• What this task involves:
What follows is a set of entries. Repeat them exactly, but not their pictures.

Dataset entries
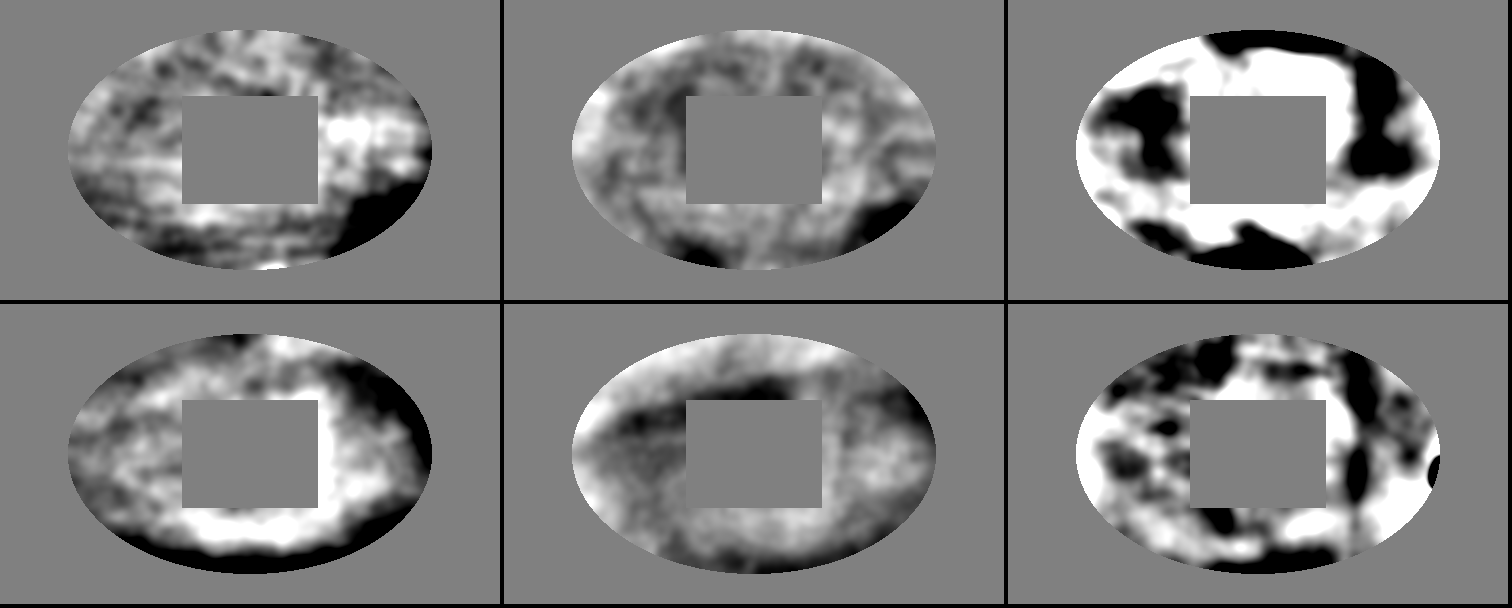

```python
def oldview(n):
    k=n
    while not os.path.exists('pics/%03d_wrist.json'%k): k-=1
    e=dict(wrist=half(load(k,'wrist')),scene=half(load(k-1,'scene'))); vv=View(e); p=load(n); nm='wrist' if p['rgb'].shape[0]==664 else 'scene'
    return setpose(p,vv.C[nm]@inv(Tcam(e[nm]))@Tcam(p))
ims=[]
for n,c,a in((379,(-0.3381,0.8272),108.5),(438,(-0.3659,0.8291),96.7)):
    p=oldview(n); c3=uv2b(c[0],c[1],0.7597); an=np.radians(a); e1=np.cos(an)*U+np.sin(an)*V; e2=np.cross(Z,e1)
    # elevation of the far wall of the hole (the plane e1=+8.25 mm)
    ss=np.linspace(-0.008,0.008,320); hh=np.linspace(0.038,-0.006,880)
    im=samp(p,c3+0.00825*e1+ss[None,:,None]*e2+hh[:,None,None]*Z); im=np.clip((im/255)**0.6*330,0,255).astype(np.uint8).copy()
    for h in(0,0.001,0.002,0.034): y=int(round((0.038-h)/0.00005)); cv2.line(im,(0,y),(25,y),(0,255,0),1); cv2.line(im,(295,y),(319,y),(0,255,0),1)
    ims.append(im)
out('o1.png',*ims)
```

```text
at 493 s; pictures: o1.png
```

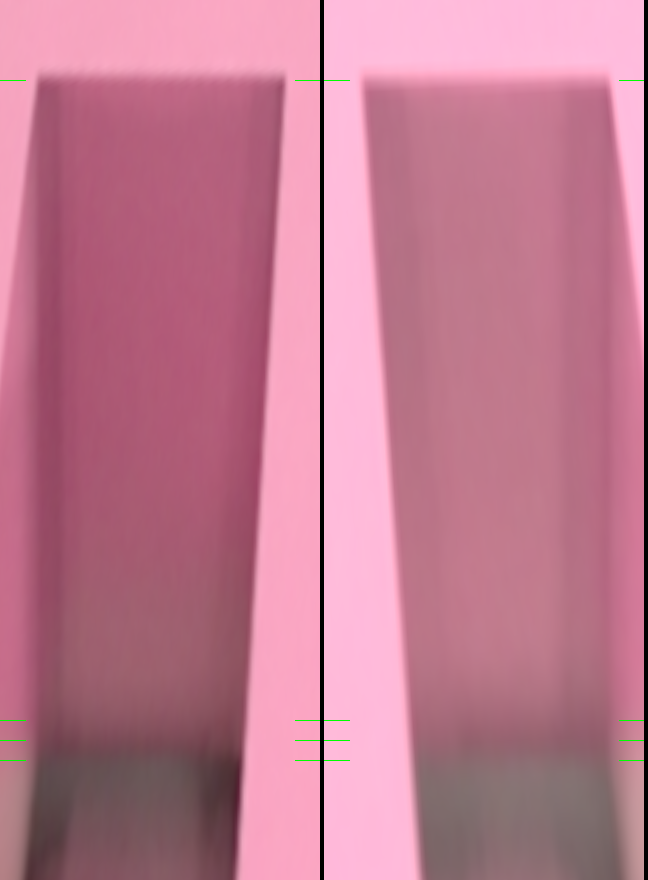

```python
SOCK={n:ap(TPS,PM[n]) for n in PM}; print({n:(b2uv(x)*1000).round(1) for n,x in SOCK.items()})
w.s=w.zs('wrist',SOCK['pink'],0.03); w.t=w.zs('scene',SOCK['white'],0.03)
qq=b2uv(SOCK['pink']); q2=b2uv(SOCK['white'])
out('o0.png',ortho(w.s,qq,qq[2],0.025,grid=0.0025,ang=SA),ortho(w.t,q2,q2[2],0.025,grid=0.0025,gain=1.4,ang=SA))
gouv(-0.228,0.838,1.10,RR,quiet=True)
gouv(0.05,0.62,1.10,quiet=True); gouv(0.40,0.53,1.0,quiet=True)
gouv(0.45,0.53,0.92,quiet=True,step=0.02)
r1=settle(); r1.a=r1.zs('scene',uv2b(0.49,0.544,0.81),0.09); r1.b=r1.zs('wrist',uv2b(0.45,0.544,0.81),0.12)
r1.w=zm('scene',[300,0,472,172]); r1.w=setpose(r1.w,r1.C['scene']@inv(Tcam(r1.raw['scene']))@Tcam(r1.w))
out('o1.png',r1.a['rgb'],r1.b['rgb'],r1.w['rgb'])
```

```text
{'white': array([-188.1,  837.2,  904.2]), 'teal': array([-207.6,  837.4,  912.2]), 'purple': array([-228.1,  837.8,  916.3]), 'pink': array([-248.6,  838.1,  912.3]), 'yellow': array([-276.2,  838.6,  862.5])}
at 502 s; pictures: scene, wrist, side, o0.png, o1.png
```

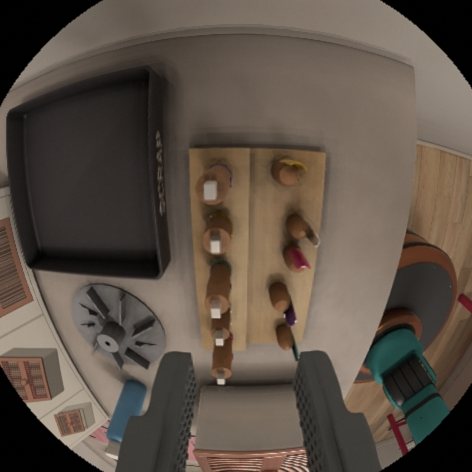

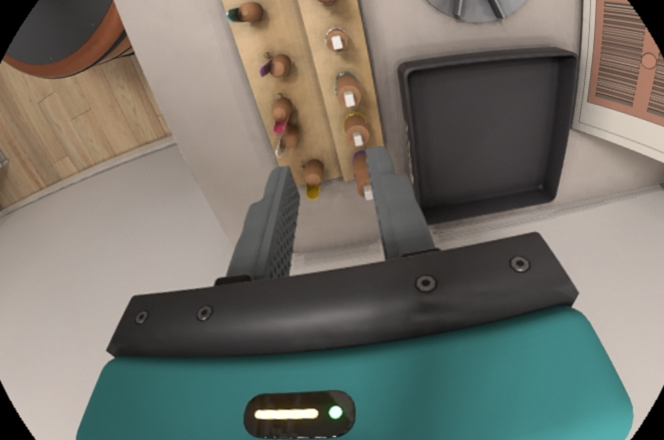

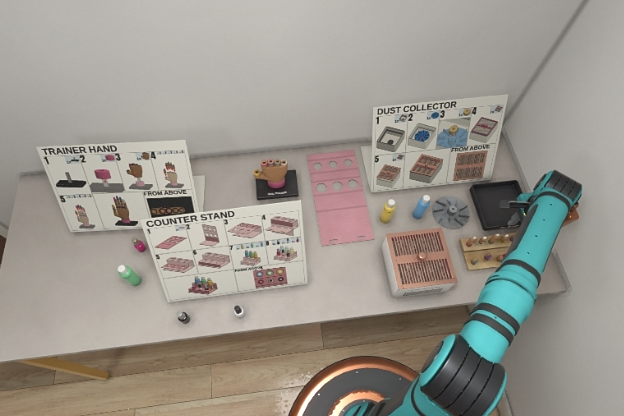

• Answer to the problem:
```python
def oldview(n):
    k=n
    while not os.path.exists('pics/%03d_wrist.json'%k): k-=1
    e=dict(wrist=half(load(k,'wrist')),scene=half(load(k-1,'scene'))); vv=View(e); p=load(n); nm='wrist' if p['rgb'].shape[0]==664 else 'scene'
    return setpose(p,vv.C[nm]@inv(Tcam(e[nm]))@Tcam(p))
ims=[]
for n,c,a in((379,(-0.3381,0.8272),108.5),(438,(-0.3659,0.8291),96.7)):
    p=oldview(n); c3=uv2b(c[0],c[1],0.7597); an=np.radians(a); e1=np.cos(an)*U+np.sin(an)*V; e2=np.cross(Z,e1)
    # elevation of the far wall of the hole (the plane e1=+8.25 mm)
    ss=np.linspace(-0.008,0.008,320); hh=np.linspace(0.038,-0.006,880)
    im=samp(p,c3+0.00825*e1+ss[None,:,None]*e2+hh[:,None,None]*Z); im=np.clip((im/255)**0.6*330,0,255).astype(np.uint8).copy()
    for h in(0,0.001,0.002,0.034): y=int(round((0.038-h)/0.00005)); cv2.line(im,(0,y),(25,y),(0,255,0),1); cv2.line(im,(295,y),(319,y),(0,255,0),1)
    ims.append(im)
out('o1.png',*ims)
```

```text
at 493 s; pictures: o1.png
```


```python
SOCK={n:ap(TPS,PM[n]) for n in PM}; print({n:(b2uv(x)*1000).round(1) for n,x in SOCK.items()})
w.s=w.zs('wrist',SOCK['pink'],0.03); w.t=w.zs('scene',SOCK['white'],0.03)
qq=b2uv(SOCK['pink']); q2=b2uv(SOCK['white'])
out('o0.png',ortho(w.s,qq,qq[2],0.025,grid=0.0025,ang=SA),ortho(w.t,q2,q2[2],0.025,grid=0.0025,gain=1.4,ang=SA))
gouv(-0.228,0.838,1.10,RR,quiet=True)
gouv(0.05,0.62,1.10,quiet=True); gouv(0.40,0.53,1.0,quiet=True)
gouv(0.45,0.53,0.92,quiet=True,step=0.02)
r1=settle(); r1.a=r1.zs('scene',uv2b(0.49,0.544,0.81),0.09); r1.b=r1.zs('wrist',uv2b(0.45,0.544,0.81),0.12)
r1.w=zm('scene',[300,0,472,172]); r1.w=setpose(r1.w,r1.C['scene']@inv(Tcam(r1.raw['scene']))@Tcam(r1.w))
out('o1.png',r1.a['rgb'],r1.b['rgb'],r1.w['rgb'])
```

```text
{'white': array([-188.1,  837.2,  904.2]), 'teal': array([-207.6,  837.4,  912.2]), 'purple': array([-228.1,  837.8,  916.3]), 'pink': array([-248.6,  838.1,  912.3]), 'yellow': array([-276.2,  838.6,  862.5])}
at 502 s; pictures: scene, wrist, side, o0.png, o1.png
```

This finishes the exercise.